Quand nous ressor­tons de la grotte, il est midi. Des Hol­landais se baig­nent dans la lagune. Passent à bord d’une pirogue les cou­ples qui partageaient la nuit dernière notre campe­ment. Des gens supérieurs. Investis d’un devoir. Con­va­in­cus et aguer­ris. Mem­bres d’une O.N.G. Nous sommes de pau­vres touristes.
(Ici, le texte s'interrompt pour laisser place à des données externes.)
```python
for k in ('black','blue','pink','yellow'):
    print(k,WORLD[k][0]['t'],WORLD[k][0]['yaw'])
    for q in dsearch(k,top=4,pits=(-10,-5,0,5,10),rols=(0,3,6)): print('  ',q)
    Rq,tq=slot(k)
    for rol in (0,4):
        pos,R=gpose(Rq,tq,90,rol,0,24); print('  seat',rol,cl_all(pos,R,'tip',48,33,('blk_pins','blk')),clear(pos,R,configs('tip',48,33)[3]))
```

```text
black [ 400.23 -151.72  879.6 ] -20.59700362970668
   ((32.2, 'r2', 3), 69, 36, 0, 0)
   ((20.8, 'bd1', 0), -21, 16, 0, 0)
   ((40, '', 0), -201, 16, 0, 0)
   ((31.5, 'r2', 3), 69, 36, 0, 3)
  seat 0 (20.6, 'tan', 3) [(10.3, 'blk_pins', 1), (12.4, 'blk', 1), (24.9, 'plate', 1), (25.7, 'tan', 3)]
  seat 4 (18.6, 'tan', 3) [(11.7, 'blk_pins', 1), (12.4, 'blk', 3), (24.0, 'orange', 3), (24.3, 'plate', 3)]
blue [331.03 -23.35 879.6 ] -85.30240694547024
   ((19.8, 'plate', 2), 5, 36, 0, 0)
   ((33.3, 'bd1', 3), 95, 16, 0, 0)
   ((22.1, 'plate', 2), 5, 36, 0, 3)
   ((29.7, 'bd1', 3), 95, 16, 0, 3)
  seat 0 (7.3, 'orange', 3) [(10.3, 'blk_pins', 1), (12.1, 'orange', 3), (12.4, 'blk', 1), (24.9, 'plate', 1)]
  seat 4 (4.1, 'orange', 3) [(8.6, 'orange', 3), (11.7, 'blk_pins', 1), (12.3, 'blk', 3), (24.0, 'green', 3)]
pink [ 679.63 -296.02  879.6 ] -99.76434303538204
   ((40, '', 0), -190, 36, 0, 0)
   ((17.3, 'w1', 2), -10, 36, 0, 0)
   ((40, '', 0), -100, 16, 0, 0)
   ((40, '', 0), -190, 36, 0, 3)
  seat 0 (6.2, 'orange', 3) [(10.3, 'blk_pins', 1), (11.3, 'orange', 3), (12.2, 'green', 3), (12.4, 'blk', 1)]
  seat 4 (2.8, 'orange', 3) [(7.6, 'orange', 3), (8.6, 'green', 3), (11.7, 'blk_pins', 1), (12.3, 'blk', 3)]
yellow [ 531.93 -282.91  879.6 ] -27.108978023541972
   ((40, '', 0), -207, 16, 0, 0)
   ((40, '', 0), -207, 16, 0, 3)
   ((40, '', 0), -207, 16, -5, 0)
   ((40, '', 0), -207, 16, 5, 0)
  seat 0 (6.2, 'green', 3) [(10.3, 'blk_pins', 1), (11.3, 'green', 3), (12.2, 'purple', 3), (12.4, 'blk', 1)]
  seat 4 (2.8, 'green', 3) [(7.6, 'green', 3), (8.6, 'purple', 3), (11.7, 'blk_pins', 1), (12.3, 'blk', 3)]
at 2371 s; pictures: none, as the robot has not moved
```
Eux sont recon­nus d’u­til­ité publique par l’O.N.U. Et pour com­mencer, il faudrait se souci­er de bien com­pren­dre cet acronyme, O.N.G. Dand le même esprit, lorsqu’on me deman­dera qui je suis, je répondrai:
- Je suis une non-femme.
Bref, je m’empresse de pass­er le pont de planch­es, regagne avec Gala la forêt de banyans et tend un bil­let de 50’000 kips à Li. Du vil­lage, il revient avec une caisse de bière. La veille, il a noté cette faib­lesse: nous aimons boire. De là à avaler sept bouteilles de Bir­lao en plein soleil. Mais voilà, chaudes elle seront bonnes pour le rebut. Après quoi, nous  louons la pre­mière cham­bre que l’on nous offre. Elle est au pre­mier étage, son planch­er est ajouré et sous nos pieds se déroule une con­férence inter­minable dont les inter­venants sont de tous les règnes: coq, maçon, voisin, porcelet, bam­bins, lavandières… Ne man­quent que les mem­bres de l’O.N.G.

Evidence

Un homme qui argu­mente con­tre l’év­i­dence est un homme perdu.